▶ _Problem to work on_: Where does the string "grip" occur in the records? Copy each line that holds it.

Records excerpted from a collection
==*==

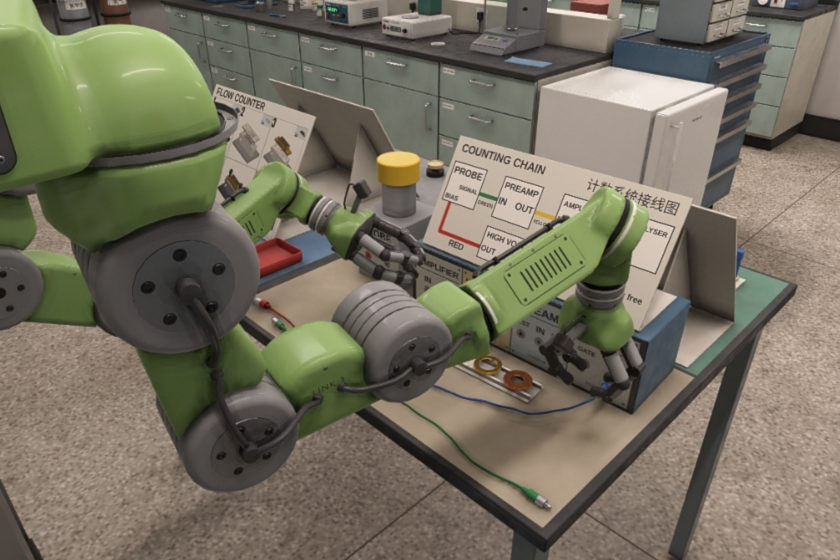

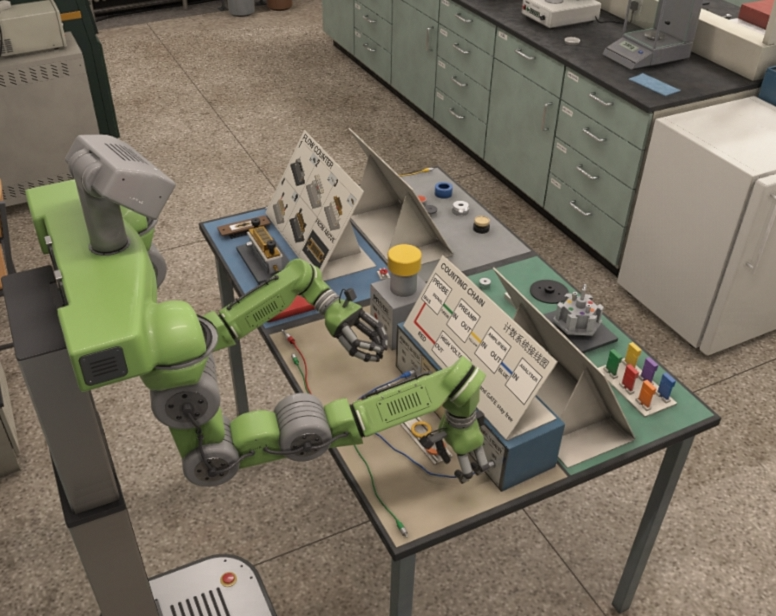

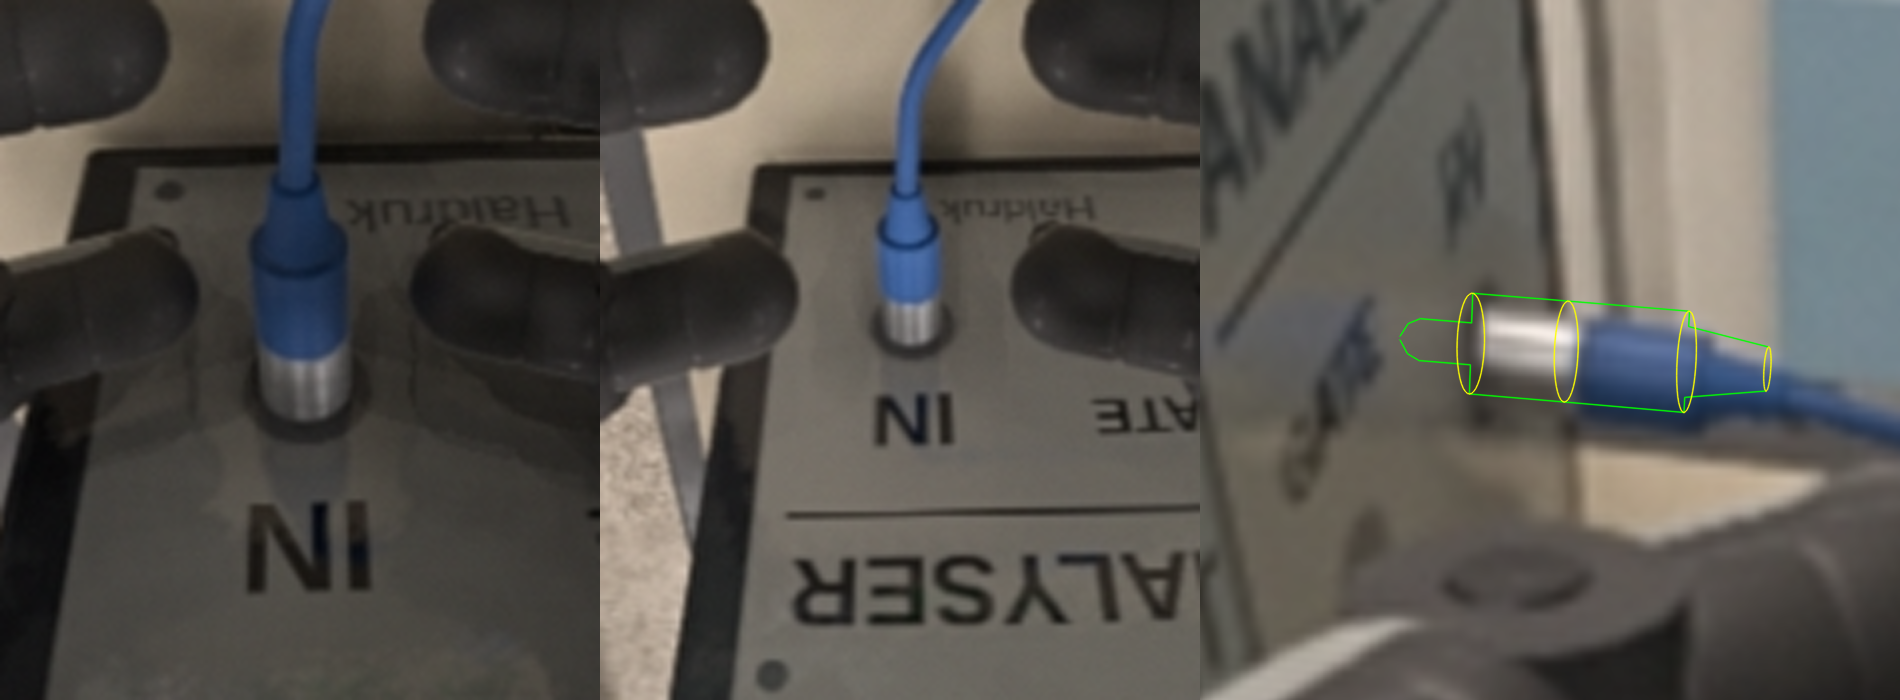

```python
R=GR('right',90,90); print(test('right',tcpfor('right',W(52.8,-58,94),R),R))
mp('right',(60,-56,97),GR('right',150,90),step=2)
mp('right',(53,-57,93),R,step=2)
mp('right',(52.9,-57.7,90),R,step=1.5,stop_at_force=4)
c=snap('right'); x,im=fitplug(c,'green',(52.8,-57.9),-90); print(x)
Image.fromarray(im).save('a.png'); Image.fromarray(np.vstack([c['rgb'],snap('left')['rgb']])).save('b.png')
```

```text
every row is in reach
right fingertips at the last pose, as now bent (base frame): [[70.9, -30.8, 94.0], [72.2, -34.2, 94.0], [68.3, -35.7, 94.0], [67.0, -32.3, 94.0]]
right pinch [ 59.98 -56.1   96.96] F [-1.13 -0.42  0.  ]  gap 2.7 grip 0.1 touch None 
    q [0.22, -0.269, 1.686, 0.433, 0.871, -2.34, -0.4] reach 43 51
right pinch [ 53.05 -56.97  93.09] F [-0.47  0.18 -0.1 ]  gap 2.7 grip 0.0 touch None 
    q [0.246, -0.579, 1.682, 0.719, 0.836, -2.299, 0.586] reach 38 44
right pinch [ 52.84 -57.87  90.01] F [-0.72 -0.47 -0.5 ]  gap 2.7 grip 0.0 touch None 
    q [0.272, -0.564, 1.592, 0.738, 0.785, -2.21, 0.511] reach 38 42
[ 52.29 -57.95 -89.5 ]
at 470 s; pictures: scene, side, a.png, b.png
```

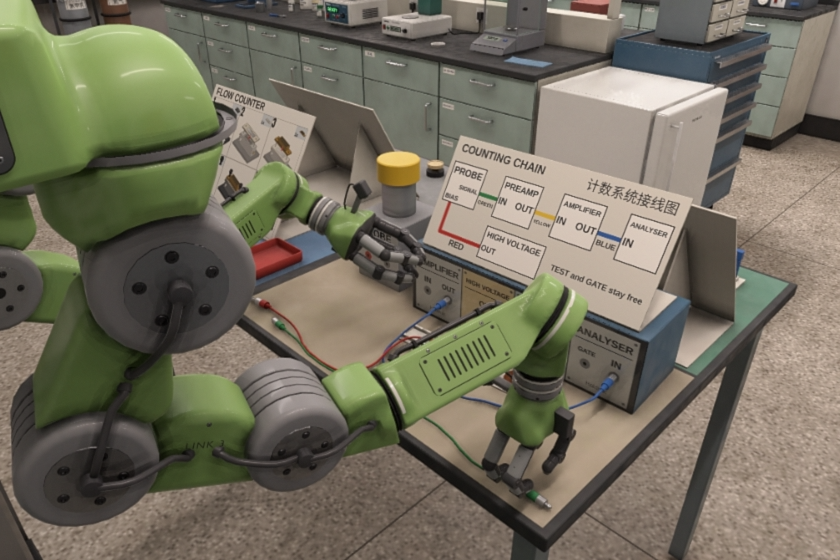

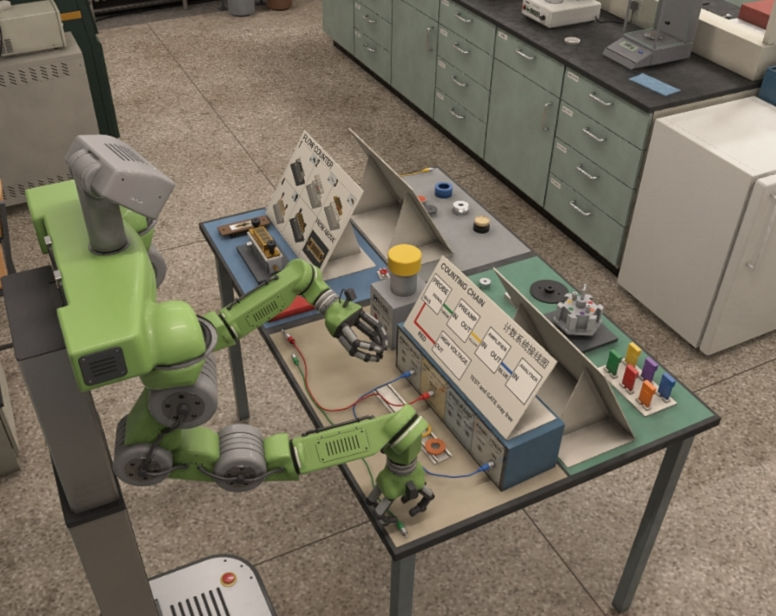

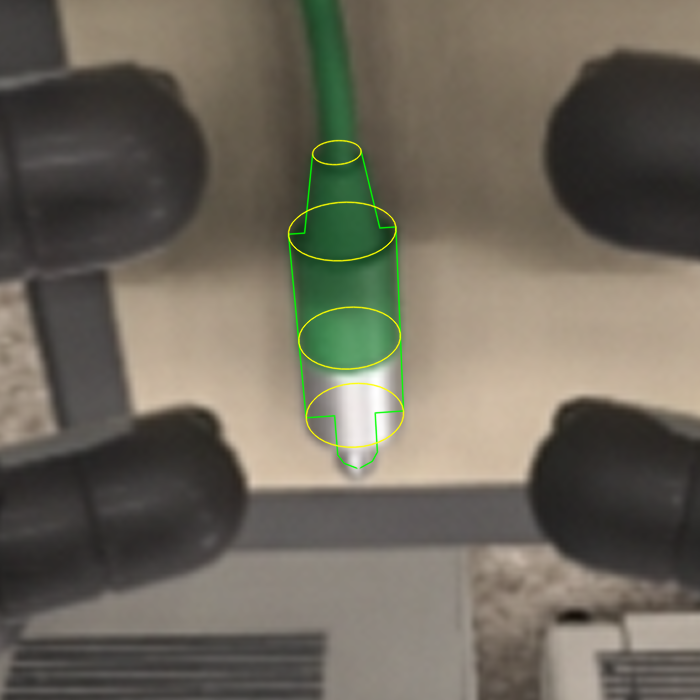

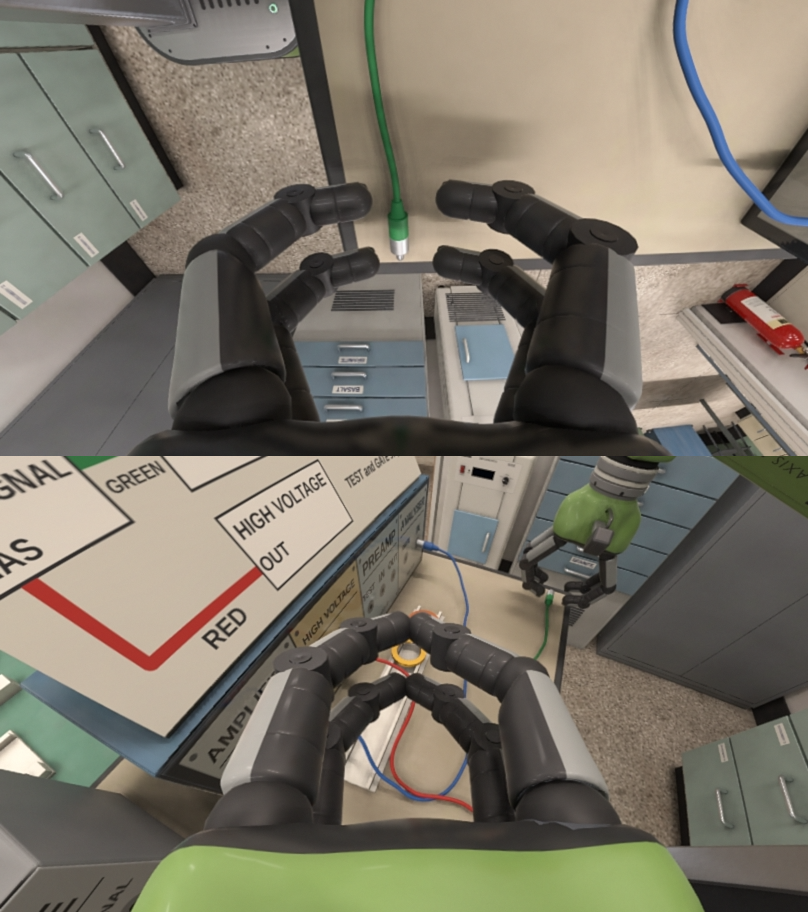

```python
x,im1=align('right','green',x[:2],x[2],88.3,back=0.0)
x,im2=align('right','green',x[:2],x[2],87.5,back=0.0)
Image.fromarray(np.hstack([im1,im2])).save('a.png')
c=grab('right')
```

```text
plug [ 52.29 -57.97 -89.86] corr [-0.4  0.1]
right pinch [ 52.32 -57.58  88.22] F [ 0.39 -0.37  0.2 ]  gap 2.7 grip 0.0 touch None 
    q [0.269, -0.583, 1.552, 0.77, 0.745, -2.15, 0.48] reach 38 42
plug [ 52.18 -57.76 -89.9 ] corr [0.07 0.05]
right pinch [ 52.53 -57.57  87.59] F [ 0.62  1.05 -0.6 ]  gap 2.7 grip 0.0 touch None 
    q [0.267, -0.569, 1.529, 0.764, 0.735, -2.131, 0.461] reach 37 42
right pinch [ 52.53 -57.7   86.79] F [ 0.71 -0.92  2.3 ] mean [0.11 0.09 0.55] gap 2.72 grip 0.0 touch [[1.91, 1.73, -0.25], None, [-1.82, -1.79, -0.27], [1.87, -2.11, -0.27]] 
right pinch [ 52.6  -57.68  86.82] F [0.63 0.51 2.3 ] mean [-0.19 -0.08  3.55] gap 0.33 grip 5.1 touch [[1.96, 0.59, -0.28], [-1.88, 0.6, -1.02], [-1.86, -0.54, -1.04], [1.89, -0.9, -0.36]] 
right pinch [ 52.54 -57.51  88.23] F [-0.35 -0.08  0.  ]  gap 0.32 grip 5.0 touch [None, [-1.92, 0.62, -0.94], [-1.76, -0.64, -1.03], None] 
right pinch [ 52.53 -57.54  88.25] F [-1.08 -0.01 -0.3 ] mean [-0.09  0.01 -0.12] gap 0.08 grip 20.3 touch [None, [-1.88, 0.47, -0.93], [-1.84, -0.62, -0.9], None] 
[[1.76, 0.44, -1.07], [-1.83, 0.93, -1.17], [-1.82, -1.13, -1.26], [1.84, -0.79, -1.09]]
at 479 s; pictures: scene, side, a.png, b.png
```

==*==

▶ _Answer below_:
right pinch [ 59.98 -56.1   96.96] F [-1.13 -0.42  0.  ]  gap 2.7 grip 0.1 touch None 
right pinch [ 53.05 -56.97  93.09] F [-0.47  0.18 -0.1 ]  gap 2.7 grip 0.0 touch None 
right pinch [ 52.84 -57.87  90.01] F [-0.72 -0.47 -0.5 ]  gap 2.7 grip 0.0 touch None 
right pinch [ 52.32 -57.58  88.22] F [ 0.39 -0.37  0.2 ]  gap 2.7 grip 0.0 touch None 
right pinch [ 52.53 -57.57  87.59] F [ 0.62  1.05 -0.6 ]  gap 2.7 grip 0.0 touch None 
right pinch [ 52.53 -57.7   86.79] F [ 0.71 -0.92  2.3 ] mean [0.11 0.09 0.55] gap 2.72 grip 0.0 touch [[1.91, 1.73, -0.25], None, [-1.82, -1.79, -0.27], [1.87, -2.11, -0.27]] 
right pinch [ 52.6  -57.68  86.82] F [0.63 0.51 2.3 ] mean [-0.19 -0.08  3.55] gap 0.33 grip 5.1 touch [[1.96, 0.59, -0.28], [-1.88, 0.6, -1.02], [-1.86, -0.54, -1.04], [1.89, -0.9, -0.36]] 
right pinch [ 52.54 -57.51  88.23] F [-0.35 -0.08  0.  ]  gap 0.32 grip 5.0 touch [None, [-1.92, 0.62, -0.94], [-1.76, -0.64, -1.03], None] 
right pinch [ 52.53 -57.54  88.25] F [-1.08 -0.01 -0.3 ] mean [-0.09  0.01 -0.12] gap 0.08 grip 20.3 touch [None, [-1.88, 0.47, -0.93], [-1.84, -0.62, -0.9], None] 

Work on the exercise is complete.